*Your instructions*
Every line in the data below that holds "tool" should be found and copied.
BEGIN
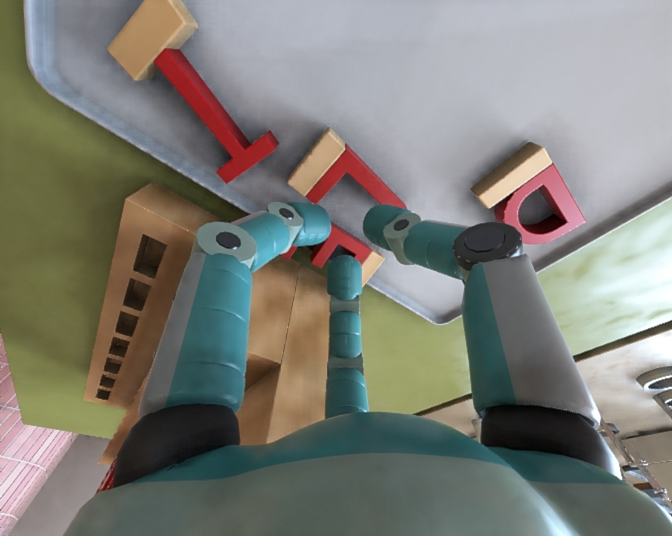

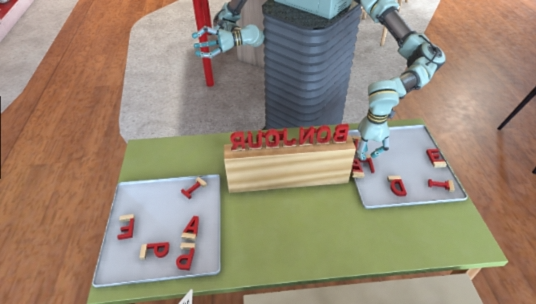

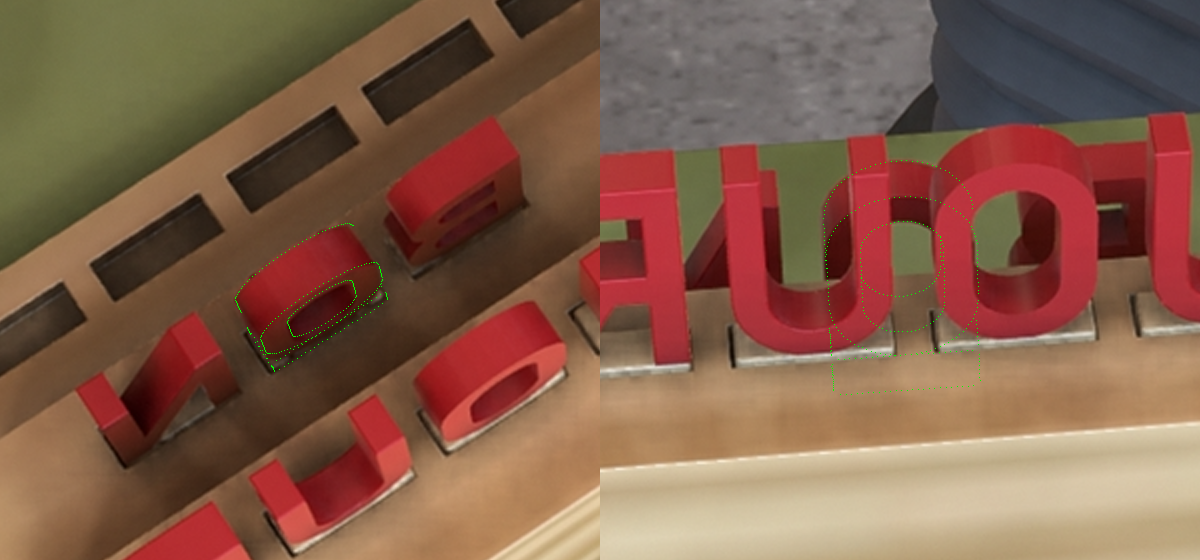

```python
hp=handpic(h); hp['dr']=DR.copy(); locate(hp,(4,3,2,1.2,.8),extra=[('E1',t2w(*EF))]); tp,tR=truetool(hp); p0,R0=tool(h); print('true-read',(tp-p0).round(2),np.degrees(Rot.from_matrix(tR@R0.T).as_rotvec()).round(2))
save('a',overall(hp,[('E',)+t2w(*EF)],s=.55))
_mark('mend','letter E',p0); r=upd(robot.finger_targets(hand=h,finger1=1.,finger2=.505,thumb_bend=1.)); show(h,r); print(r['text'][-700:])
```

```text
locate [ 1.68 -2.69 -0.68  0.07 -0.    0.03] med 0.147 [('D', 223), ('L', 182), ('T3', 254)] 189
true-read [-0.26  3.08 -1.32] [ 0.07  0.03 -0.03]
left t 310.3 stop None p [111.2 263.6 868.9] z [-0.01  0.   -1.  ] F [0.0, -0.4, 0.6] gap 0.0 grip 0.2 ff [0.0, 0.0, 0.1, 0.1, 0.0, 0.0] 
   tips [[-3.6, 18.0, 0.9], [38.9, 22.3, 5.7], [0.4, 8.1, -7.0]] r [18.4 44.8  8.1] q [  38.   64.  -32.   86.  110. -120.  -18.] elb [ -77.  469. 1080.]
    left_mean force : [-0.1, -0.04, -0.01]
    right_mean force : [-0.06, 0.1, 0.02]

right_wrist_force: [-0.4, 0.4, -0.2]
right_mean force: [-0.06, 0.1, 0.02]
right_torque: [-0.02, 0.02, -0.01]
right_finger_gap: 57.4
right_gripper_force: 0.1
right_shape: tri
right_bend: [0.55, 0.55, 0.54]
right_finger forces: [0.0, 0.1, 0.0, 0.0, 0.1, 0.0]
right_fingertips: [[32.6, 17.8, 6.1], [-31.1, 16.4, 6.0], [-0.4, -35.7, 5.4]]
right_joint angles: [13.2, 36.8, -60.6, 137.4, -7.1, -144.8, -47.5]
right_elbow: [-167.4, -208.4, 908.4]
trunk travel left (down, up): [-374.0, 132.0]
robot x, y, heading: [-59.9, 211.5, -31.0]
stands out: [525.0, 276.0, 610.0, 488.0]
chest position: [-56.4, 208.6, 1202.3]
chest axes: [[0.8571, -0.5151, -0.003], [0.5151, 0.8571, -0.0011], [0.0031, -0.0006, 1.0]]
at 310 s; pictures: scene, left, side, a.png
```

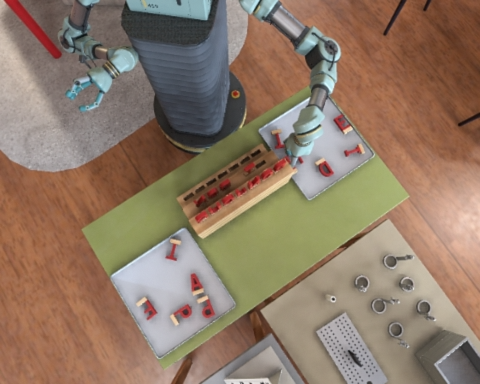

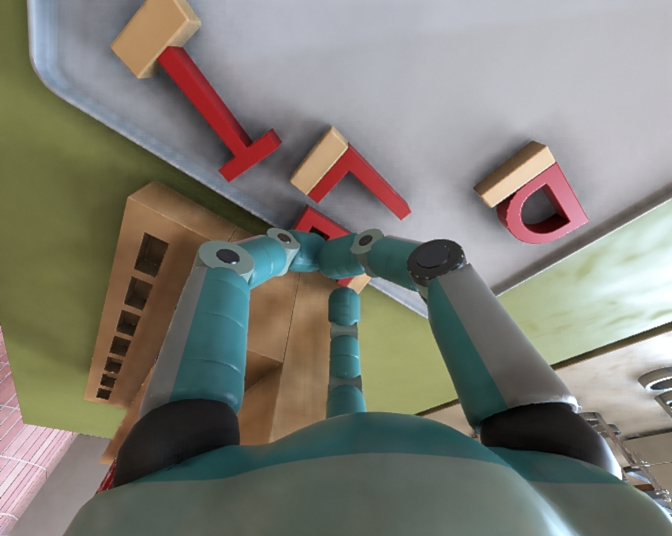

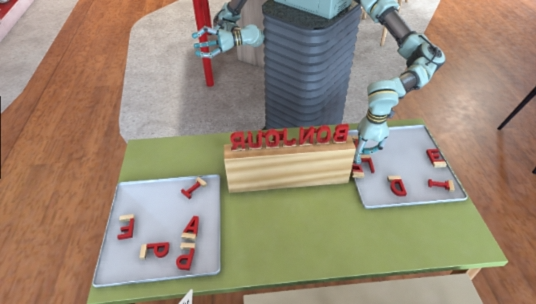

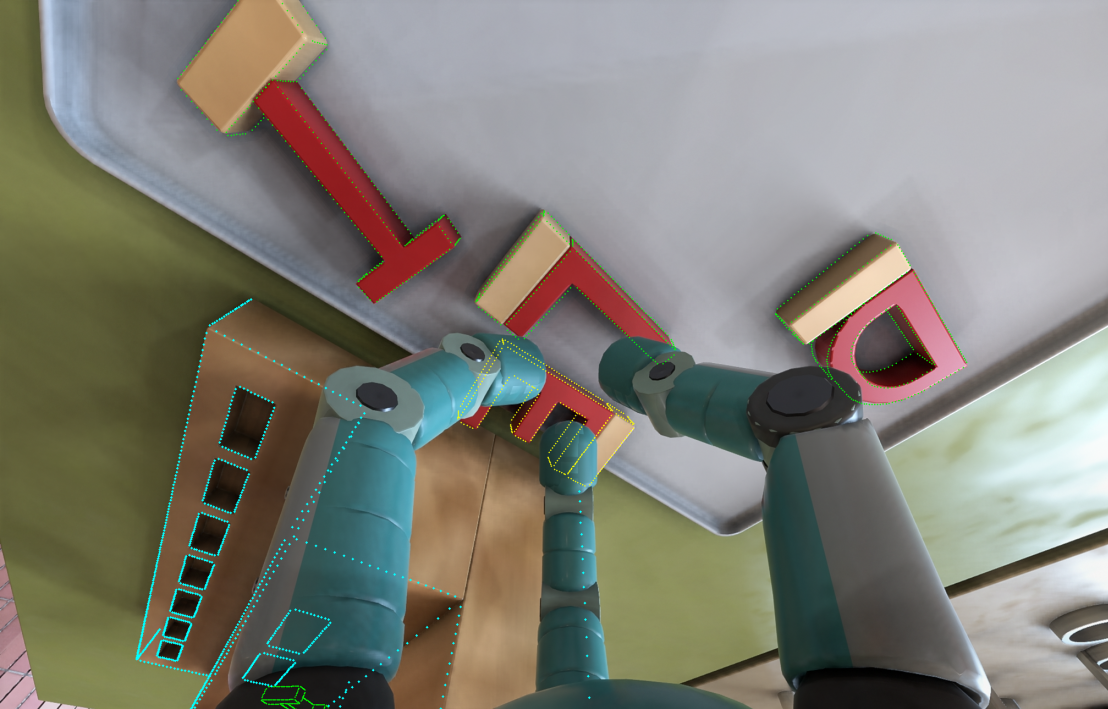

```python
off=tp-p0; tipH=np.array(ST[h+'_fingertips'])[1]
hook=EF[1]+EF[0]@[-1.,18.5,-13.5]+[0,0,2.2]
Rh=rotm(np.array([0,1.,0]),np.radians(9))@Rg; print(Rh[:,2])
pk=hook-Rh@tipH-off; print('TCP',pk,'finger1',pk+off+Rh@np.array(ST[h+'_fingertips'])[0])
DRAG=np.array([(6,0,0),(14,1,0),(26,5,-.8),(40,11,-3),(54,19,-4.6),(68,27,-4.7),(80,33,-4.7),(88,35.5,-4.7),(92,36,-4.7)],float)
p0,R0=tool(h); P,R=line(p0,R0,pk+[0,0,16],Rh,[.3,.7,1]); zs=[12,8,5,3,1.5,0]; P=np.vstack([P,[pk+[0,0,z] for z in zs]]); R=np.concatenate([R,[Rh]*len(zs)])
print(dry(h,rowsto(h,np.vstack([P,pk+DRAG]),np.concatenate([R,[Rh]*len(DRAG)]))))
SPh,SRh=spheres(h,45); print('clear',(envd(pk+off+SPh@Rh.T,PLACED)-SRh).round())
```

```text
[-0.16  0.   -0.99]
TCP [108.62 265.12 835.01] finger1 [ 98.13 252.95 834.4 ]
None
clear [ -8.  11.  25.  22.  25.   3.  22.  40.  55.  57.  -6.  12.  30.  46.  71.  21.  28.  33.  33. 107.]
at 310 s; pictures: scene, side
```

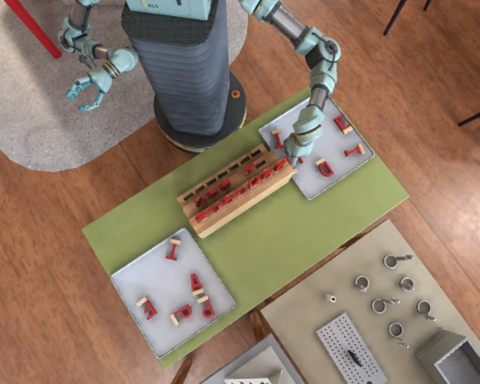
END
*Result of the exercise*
hp=handpic(h); hp['dr']=DR.copy(); locate(hp,(4,3,2,1.2,.8),extra=[('E1',t2w(*EF))]); tp,tR=truetool(hp); p0,R0=tool(h); print('true-read',(tp-p0).round(2),np.degrees(Rot.from_matrix(tR@R0.T).as_rotvec()).round(2))
p0,R0=tool(h); P,R=line(p0,R0,pk+[0,0,16],Rh,[.3,.7,1]); zs=[12,8,5,3,1.5,0]; P=np.vstack([P,[pk+[0,0,z] for z in zs]]); R=np.concatenate([R,[Rh]*len(zs)])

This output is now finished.